I am unaware of studies covering the subsequent period, and I don’t know if the study was correct. Personally, I suspect it’s higher than that, but I haven’t run the numbers myself and I probably won’t (unless the Feds want to pay for my time).

But, again, the argument is simple enough. Unless you don’t believe in higher prices reducing sales, and reduced sales leading to job losses and company closures, you can’t really argue that the oil sands aren’t hurting manufacturing. It’s just that simple.

The next question is: “Should we do anything about it?”

Canada has traditionally had what is known as a “mixed economy.” When it comes to exports, we have both manufacturing and resource sectors, the latter of which oil is just one part. Resources experience boom and bust cycles. There is always another resource bust around the corner. Always. No resource’s prices stay high forever. When resources are doing well, they support our exports.When they’re doing badly, manufacturing takes up the slack.

As with any such oscillating economy, what should be done is that when one is booming, it subsidizes the other. We don’t want manufacturing destroyed during high resource price periods, because there will always be low resource prices in the future. So we tax the high resource prices and we subsidize manufacturing. When resource prices collapse, the manufacturing sector subsidizes the resource sector.

If we allow the manufacturing sector to become badly damaged, it cannot be easily rebuilt when resource prices collapse. Nations built entirely on resources are, and will always be, subject to economic collapse when the resource prices collapse, and, again, they always do–the only question is when.

Mulcair has also talked about value-add and that’s worth discussing. Shipping raw oil, raw logs, and unprocessed fish means you get the lowest prices possible and less jobs. Value-add means you refine the oil in Canada and sell it. You turn the logs into paper or 2x4s in Canada. You can smoke the salmon in Canada. This provides jobs and the end goods sell for more. It may be that processing “in-house” will increase the price slightly compared to outsourcing the processing to the US or China, but that costs less sales than it would for the equivalent manufactured item.

Why? Because resources are finite. There is only so much oil in the world at any given price point. There are only so many salmon, especially wild salmon. There are only so many trees, especially trees that are good for construction-grade timber.  Other countries will generally buy these resources anyway, because there is nowhere else to get the product. Sales may decline slightly, but profit often increases and so do the number of Canadian jobs.
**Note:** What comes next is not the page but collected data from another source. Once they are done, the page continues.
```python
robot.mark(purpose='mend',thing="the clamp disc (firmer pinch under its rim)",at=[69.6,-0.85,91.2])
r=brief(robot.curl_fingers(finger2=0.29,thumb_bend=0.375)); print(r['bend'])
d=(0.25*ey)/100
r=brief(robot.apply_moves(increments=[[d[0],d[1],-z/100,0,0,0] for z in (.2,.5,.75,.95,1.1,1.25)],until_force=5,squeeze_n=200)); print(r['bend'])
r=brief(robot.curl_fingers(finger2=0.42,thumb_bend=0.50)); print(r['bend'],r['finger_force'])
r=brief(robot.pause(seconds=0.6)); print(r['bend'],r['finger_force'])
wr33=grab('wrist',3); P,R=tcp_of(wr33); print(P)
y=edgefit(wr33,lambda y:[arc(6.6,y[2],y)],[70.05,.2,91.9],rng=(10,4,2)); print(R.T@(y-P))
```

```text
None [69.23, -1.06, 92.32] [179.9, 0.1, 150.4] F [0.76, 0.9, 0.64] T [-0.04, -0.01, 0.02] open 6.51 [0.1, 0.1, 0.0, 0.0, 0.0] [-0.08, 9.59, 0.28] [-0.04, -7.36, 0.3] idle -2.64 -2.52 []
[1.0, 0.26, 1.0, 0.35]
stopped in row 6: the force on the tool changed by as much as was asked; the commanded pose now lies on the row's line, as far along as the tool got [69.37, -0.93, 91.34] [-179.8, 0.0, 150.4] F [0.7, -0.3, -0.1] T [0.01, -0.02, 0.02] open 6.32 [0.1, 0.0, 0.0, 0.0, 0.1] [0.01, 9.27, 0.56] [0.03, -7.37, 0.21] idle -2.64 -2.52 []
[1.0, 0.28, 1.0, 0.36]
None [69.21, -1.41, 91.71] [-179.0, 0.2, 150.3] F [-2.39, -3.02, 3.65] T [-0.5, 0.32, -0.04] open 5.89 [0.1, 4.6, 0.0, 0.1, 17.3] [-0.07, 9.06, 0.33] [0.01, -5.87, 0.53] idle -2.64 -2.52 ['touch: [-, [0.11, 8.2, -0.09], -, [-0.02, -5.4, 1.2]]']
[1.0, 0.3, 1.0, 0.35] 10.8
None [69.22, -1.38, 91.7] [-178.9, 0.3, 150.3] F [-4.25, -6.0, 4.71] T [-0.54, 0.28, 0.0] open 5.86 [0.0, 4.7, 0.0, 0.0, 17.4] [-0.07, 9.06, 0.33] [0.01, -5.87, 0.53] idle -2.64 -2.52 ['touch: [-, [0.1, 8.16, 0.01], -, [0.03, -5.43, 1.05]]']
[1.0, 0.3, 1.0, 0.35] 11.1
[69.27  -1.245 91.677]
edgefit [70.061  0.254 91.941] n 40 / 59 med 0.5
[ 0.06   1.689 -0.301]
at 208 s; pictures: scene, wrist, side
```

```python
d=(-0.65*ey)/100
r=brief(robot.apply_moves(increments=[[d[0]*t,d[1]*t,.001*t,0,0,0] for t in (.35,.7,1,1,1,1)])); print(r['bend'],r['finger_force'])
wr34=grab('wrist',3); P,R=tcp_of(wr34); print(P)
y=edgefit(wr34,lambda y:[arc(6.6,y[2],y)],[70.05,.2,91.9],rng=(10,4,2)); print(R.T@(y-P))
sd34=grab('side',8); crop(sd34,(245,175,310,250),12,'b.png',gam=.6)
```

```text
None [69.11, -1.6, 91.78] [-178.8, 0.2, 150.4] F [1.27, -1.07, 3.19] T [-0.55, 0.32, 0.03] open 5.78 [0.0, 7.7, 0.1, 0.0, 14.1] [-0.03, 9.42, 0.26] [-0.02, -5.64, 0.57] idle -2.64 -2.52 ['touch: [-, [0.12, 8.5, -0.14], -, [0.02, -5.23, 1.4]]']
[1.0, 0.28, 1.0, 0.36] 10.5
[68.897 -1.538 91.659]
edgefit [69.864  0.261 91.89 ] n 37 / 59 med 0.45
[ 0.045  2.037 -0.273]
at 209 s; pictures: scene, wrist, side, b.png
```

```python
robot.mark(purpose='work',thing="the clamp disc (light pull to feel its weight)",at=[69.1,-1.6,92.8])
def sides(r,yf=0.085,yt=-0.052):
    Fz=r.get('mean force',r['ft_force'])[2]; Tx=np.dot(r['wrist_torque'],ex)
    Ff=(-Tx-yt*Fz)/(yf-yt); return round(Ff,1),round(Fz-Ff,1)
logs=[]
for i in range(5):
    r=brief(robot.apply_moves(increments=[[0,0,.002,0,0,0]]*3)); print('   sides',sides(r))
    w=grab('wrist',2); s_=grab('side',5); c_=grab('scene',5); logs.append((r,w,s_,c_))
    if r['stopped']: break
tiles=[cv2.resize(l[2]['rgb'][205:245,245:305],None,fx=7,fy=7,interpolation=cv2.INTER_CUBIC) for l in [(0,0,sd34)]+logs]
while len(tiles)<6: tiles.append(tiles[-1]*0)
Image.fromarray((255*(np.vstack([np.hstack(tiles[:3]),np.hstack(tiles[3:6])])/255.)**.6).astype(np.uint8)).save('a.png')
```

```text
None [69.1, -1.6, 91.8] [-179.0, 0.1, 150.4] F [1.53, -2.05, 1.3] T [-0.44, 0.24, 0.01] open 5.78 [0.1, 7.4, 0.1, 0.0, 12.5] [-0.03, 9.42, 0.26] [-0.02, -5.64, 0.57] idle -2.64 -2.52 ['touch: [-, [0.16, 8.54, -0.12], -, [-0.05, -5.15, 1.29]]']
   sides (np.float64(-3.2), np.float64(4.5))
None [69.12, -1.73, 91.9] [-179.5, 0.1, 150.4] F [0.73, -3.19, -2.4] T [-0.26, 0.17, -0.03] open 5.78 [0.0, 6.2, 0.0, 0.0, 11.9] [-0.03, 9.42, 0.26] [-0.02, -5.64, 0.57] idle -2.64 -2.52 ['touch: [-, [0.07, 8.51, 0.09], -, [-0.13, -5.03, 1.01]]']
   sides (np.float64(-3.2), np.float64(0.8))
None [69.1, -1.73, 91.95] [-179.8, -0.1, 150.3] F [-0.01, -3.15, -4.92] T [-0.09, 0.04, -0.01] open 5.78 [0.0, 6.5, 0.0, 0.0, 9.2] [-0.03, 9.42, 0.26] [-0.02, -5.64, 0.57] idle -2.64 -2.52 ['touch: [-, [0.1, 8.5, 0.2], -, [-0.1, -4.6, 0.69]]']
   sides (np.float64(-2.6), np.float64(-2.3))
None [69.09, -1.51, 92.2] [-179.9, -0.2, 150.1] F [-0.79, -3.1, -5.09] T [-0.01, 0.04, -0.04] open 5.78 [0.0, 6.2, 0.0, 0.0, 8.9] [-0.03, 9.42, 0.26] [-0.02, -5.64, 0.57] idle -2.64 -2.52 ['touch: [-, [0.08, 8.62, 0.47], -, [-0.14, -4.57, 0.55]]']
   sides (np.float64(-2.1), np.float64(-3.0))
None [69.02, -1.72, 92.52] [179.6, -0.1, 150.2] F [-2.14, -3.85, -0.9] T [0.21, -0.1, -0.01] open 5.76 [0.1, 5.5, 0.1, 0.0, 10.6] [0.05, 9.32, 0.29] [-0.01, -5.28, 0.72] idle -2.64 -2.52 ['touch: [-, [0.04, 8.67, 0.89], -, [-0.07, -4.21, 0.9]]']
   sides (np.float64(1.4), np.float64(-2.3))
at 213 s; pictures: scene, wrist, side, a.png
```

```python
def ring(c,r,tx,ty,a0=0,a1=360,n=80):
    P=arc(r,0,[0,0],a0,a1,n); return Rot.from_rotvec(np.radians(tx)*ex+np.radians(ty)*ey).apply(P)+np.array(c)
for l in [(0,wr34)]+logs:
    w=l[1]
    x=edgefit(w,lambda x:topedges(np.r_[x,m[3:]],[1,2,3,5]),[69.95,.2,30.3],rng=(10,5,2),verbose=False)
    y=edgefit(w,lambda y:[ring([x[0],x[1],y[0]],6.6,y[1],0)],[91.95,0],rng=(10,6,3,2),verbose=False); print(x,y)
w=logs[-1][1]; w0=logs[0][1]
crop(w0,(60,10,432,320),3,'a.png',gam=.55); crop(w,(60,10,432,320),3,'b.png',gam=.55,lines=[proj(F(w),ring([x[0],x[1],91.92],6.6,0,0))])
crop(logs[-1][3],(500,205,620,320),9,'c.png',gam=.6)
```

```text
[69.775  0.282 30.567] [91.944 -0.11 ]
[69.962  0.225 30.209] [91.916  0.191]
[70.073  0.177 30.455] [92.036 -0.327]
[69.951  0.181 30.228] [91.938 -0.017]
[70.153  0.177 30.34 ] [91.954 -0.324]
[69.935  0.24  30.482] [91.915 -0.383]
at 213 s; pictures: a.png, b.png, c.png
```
When there is a bottleneck, as there is in oil production right now, especially, you can say, “No, we’re going to process it here.” If other nations don’t like it, tough. They aren’t going to stop heating their houses and driving their cars to their suburban homes. That is not happening.

So if you can extract a bit less oil, make more money overall, and have more jobs, why not do so? That’s what Mulcair means by “value-add.”

Finally, let’s move to cap and trade, which is what Mulcair wants to do with the tar sands. Cap and trade means you cap the amount of carbon emissions allowed by oil sands extraction, and you allow people to buy and sell the rights to make those emissions. You also tax those trades and emissions. You then use the money earned to subsidize manufacturing, research, and whatever else will support the future of the country when oil prices collapse, which, again, they will, because resource booms always end, it is an existential certainty.

Once upon a time, the Canadian Maritimes were a resource boom area. They sold fish, but, more importantly, they sold trees which could be made into masts, an incredibly valuable commodity. Today, with pardon to my Maritime brethren, the Maritimes are in semi-permanent depression.

This is the future that Alberta faces. They should want to be taxed, and they should want that money reinvested in other sectors, because those sectors are Alberta’s future long after the oil boom ends. And the massive environmental destruction is incurring massive costs with which future generations will have to contend, long after the boom days are gone.

Canada’s economy has worked, and we have not become Argentina (the country we would have been compared to before WWII) because of our mixed economy. It is worth protecting, and it is necessary to protect, if we want prosperity not now, but ten years, 20 years, or 50 years from now. If we care about our children, or even ourselves 20 years from now, we must deal with the effects that the massive exploitation of the oil sands is having on our economy and our environment.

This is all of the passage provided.